As to Anonymous' point about the pope and bishops listening to the experiences of gay people (and their straight family members and friends, I would add) but remaining unchanged in their understanding of homosexuality. . . Well, first, let's initiate the listening before we assume to know their response. Second, even if they did remain unmoved, they could still acknowledge and respect the decisions of gay people, based on conscience, to live lives of integration; lives that include intimate, physical relationships.

Let's look at the issue of birth control. Ninety-seven percent of straight Catholic married couples use birth control - many as a result of a decision of conscience. That's a lot of Catholics engaging in, according to the Vatican, a moral evil.

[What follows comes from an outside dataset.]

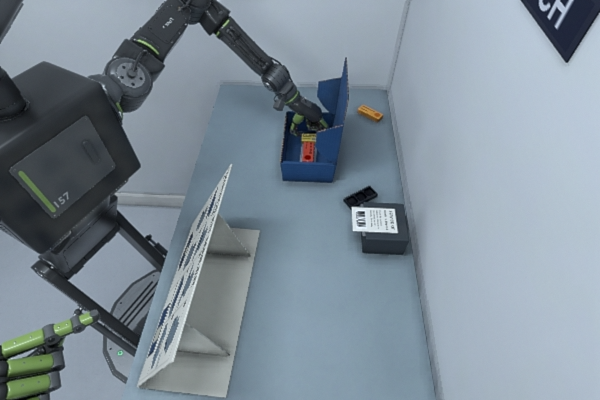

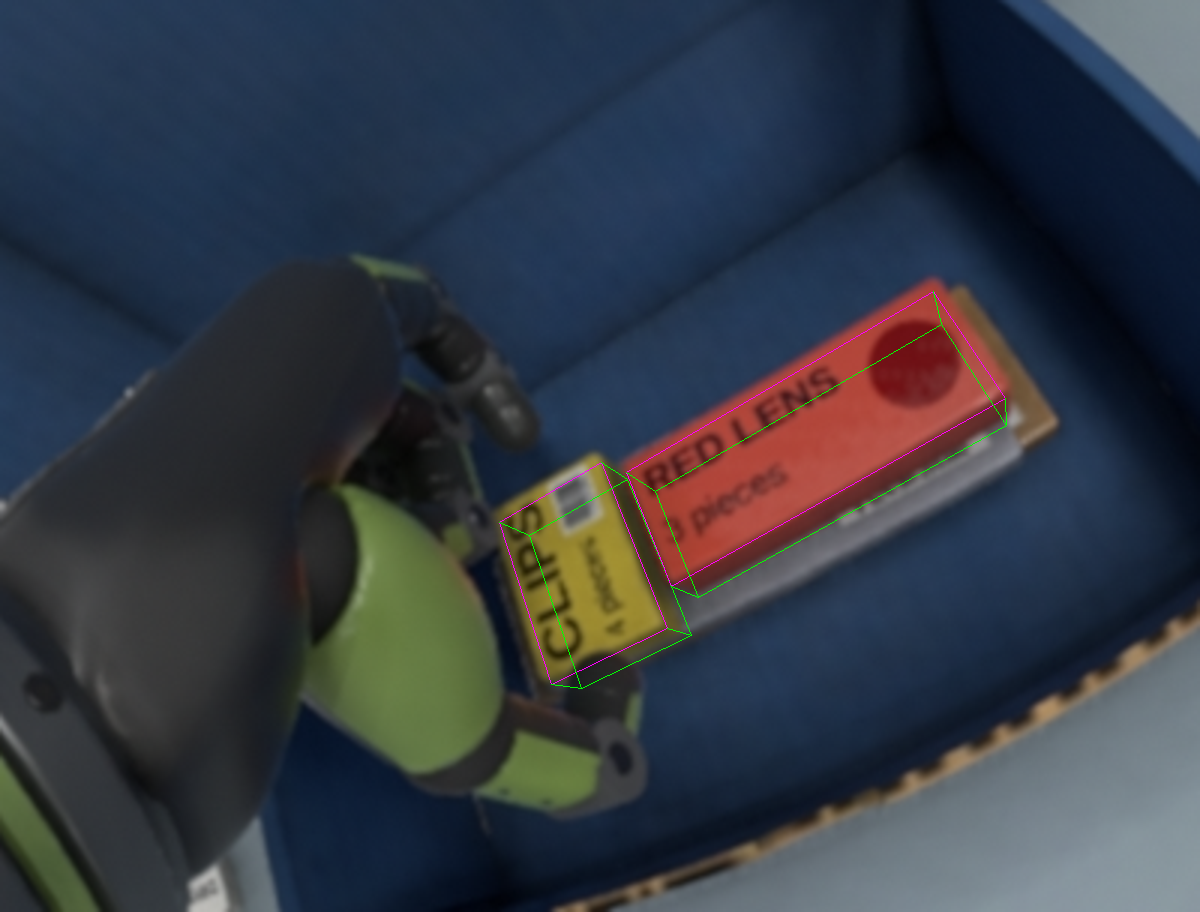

It's also a much, much higher number of people than the number engaging in "homosexual activity." And yet which of the two issues does the institutional church focus one? It seems rather obvious that it is obsessed (in a very negative and ill-informed way) with gay sex. My own view is that there is some serious projection occurring on the part of the men in control - men who have failed to accept and integrate their sexuality, and who project their self-hate, homo-negativity, ignorance, and fear out to those of us who have. It's all part of the church's "unhealed wound," as Eugene Kennedy says.

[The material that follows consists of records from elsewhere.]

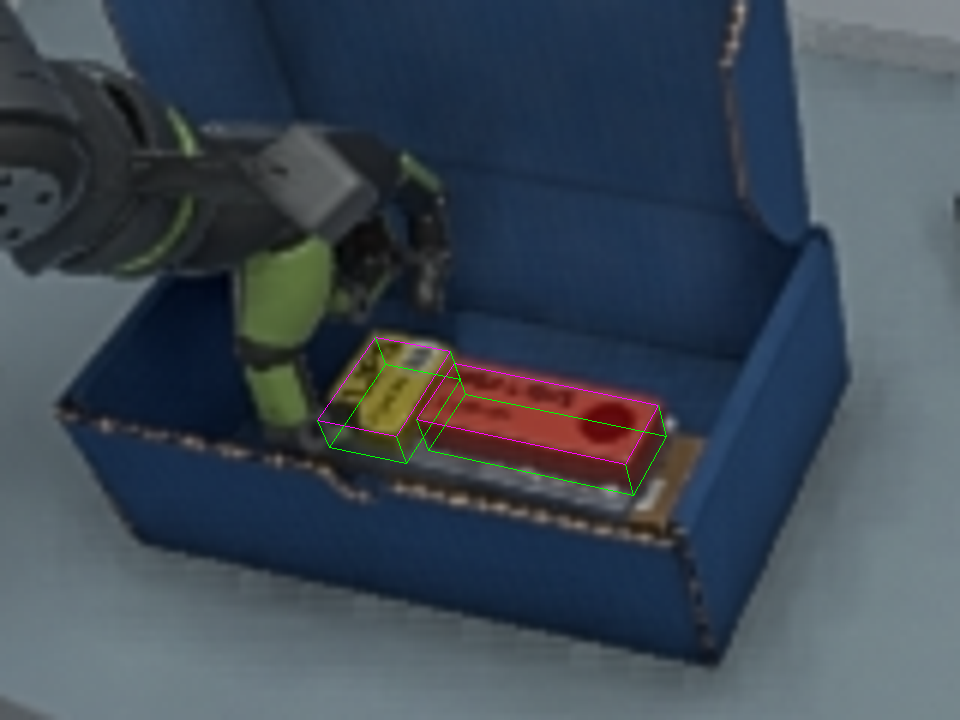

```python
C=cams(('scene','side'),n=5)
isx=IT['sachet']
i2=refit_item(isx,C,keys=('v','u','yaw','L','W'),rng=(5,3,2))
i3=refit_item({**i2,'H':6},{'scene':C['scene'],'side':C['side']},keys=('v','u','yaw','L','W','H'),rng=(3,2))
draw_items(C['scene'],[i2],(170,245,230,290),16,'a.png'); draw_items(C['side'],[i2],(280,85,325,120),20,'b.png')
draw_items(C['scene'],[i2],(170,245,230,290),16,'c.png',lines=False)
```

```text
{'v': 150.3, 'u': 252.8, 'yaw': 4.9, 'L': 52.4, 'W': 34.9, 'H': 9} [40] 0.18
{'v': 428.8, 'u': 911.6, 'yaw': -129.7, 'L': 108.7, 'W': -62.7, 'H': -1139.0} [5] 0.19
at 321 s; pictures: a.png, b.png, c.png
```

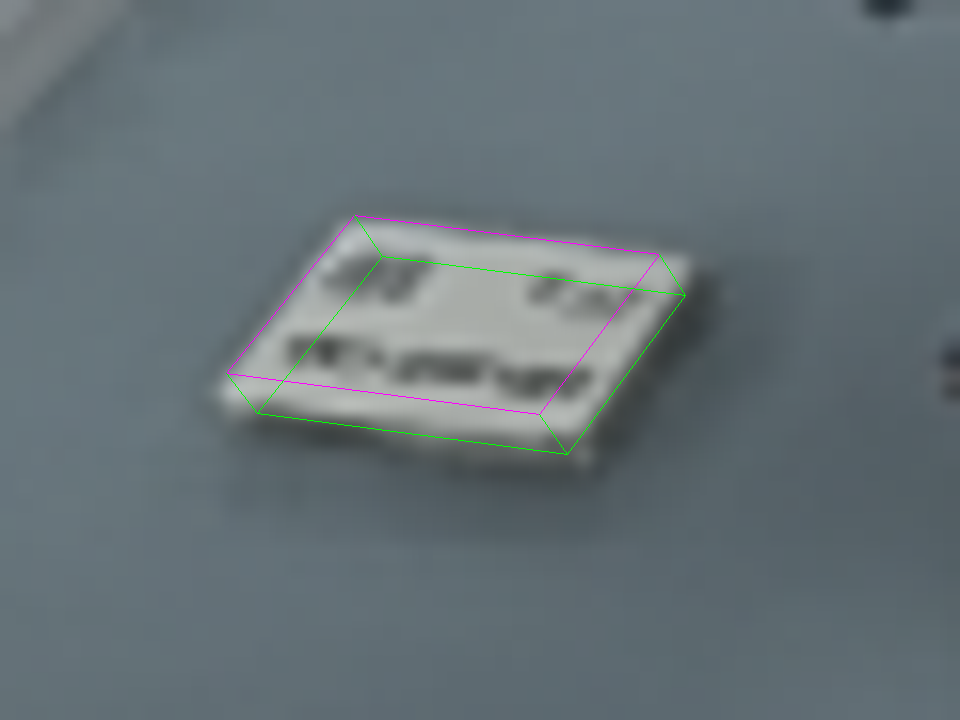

Anyway, I've gone on for long enough. Hopefully, Phillip and Kevin will share their thoughts on the important and valid questions raised by Anonymous.

Peace,

Michael

kevin57 said...

Thank you, Michael, for inviting me to share further in response to Anonymous's post.

I guess I would mostly echo what you've said. Yes, it is possible to sincerely listen and still disagree. However, true listening will always at the very least change the tone of the conversation. Anonymous, nearly all gay Catholics sense that beyond "condemnations," and "disordered," and "serious moral evil," there is a complete lack of interest in who we are as gay Catholics. As Michael said, let's start with listening. No matter what may happen subsequently, both sides will feel valued and honored. And yes, I do think very much that the gay community does need to hear a word from the Church. There are gospel challenges for us...but until there is openness on the Church's side, that voice will not be welcomed.

This is nothing surprising. What should occur in any significant relationship (e.g., marriage, friendship, hell even management-labor!)? Listen, dialogue, share. When that doesn't happen, nothing but tragedy ensues.